Hello. My name is Lauren. Im currently undiagnosed with endo but wanted to reach out and see if anyone else has struggled with some of my symptoms.
As a teenager I was textbook endo or adeno but was told it normal for periods to hurt. However, my cramping was so bad at times I thought I would black out. I had severe pain that raidated into both sides of my back hips and upper legs. I had nausea, diarrhea, and often felt "fluish" like I had a low grade temp. The worst of my pain was always when my period started and within a day or two I felt totally fine. I would have IBS symptoms most days in the form of diarrhea but it wasn't super painful. I also had super heavy periods with lots of clots. I was also super irregular. Would have one long period then go 2 mos without one. I ultimately learned to live with it. You just hope it doesn't hit during an important event bc if so you know you would have to cancel.
Eventually, I was placed on depo and like magic no more periods, no more pain. It was magical. I was on depo for 4 yrs. They took me off and for some reason I did not have a period for 7 years. It was weird but honestly, no period, no pain. So I was ok with it. One doc checked my hormones and they came back normal and she said I needed an ultrasound but I never followed up. Stupid me.
Fast forward to 2 years ago. I slowly started getting my period back. At first it wasn't painful but it quickly started getting very very uncomfortable. Then the event that has changed my life. I went on a camping trip with a friend, she started and suddenly and way off date, I started. That night I began having severe pelvic burning. It was irritating my bladder and causing clitorial pain. I thought I had a UTI. At first all my cultures came back negative. Then I suddenly got 4 utis back to back, culture confirmed. I took abx and got on d mannose and they cleared. However, the burning pain and throbbing cont.
I was tested for IC, not it. I was tested for resistant UTI and that wasnt it. Eventually, they nerve blocked my pudendal nerve and it helped tremendously. So I got diagnosed with pudendal neuralgia. Here's the kicker I had zero risk factors for developing it: have an active job so dont sit for a long time, dont cycle or ride horses, no pregnancies/birthing, no previous surgeries. Even the doc was stumped as to why I developed it. And I've had terrible throbbing, burning pain off and on ever since and def my period makes it worse. I feel like there is something pulling on the back of my vagina and rectum. I get shooting pains in my left leg.

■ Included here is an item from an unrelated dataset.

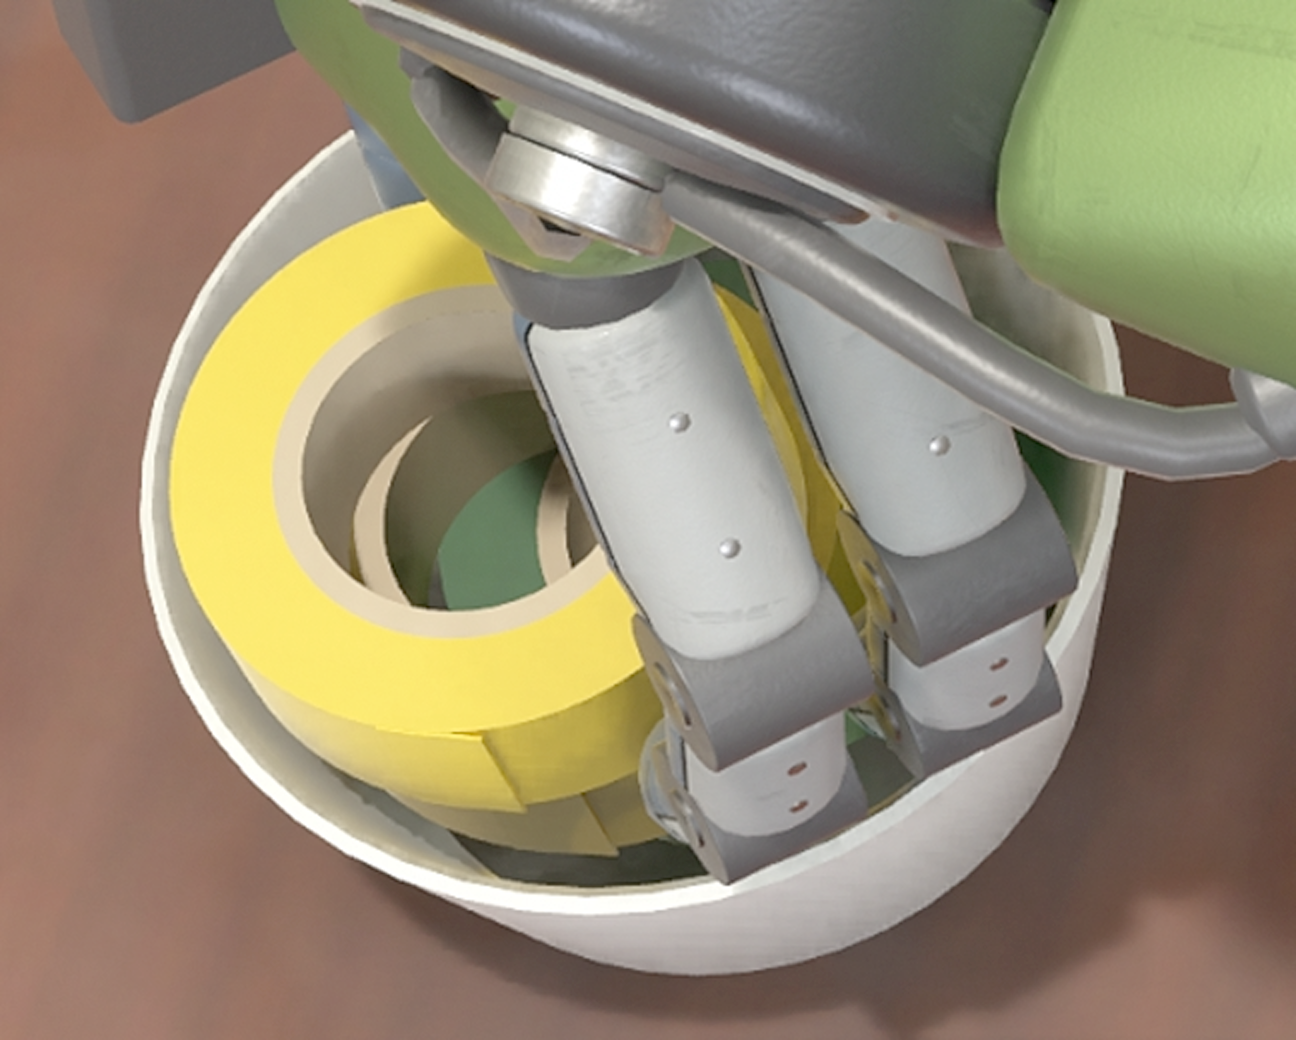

My bladder is very irritable and the left side of my vagina, very very deep throbs. I have suddenly went from diarrhea everyday to feeling constipated. I get stabbing, breath taking pains in my rectum and pelvic, mostly left sided.

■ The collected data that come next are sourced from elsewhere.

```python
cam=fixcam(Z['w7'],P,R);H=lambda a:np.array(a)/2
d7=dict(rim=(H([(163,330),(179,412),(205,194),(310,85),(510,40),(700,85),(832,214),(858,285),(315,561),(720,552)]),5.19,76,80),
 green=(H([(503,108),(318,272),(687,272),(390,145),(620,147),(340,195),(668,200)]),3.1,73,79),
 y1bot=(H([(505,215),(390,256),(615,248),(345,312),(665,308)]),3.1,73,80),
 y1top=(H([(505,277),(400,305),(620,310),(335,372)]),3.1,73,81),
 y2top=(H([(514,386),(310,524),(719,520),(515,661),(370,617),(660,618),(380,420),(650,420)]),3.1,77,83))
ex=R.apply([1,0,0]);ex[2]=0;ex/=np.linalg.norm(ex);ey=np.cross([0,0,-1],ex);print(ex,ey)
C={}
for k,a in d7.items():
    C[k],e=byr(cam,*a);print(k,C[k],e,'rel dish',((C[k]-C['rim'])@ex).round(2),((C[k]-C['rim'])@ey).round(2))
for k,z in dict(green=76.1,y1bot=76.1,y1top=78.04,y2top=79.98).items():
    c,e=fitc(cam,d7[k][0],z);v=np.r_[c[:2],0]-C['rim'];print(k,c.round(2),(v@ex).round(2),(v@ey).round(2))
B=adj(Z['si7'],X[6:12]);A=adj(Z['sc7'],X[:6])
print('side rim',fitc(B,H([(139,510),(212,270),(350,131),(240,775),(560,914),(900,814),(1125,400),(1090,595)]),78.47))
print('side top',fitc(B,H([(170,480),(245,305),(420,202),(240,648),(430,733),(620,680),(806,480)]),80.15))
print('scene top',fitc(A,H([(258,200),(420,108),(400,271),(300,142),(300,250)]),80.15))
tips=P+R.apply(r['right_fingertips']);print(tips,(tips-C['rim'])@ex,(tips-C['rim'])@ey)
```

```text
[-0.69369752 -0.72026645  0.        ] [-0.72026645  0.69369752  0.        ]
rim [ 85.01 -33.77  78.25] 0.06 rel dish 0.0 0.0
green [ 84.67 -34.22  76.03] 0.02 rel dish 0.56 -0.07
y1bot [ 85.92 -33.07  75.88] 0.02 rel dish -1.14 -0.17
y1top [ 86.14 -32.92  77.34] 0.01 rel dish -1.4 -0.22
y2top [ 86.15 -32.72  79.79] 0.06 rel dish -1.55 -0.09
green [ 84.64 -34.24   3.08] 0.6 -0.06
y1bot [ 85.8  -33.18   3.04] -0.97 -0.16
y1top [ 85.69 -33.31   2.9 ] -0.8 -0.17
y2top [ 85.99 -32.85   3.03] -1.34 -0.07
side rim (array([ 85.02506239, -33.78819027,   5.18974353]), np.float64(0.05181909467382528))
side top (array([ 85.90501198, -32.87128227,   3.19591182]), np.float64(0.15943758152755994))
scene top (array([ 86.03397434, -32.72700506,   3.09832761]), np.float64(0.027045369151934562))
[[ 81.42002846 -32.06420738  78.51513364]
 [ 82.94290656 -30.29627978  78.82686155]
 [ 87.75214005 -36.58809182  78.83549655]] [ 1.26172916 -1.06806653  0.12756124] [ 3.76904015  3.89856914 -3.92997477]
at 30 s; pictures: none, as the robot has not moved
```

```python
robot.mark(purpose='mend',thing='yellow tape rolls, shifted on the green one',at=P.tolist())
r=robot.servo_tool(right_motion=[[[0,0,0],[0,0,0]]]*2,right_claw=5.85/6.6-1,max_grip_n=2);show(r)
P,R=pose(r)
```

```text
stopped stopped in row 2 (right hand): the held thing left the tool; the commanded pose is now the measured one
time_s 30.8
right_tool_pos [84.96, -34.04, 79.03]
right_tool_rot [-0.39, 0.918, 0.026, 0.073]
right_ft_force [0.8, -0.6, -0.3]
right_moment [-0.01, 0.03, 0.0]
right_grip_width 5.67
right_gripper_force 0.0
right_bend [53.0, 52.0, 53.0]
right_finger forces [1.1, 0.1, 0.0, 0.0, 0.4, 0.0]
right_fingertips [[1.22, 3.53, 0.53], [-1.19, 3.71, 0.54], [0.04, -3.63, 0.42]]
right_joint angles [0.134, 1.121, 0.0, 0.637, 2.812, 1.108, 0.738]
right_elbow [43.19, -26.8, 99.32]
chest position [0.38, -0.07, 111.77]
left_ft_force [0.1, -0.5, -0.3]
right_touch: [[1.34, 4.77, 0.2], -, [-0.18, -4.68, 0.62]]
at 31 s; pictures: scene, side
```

But here's the weird part. I do not get the same horrific cramping I use to have. My periods are more regular but I feel super sick like I have the flu and my pelvic girdle burns so bad when Im on my period and never fully goes away once I'm off. I feel so fatigued jist getting out of bed and going to work is a monumental task.
I am doing pelvic PT which temporizes the situation but 2 yrs later hasnt even come close to solving the problem. I am on gabapentin and aleve which barely takes the edge off. I feel something is terribly wrong with me. I use to be a college athlete, would hike mountains, was vibrant. Now walking is hard and irritates my pelvis and I feel like a shell of my former self. Like what is going on???
I feel like a sinking ship and want to know if any endo sufferer on here has had a similiar experience? If so , did anything help. Pls help.... I know this was long. Thank you if you made this far.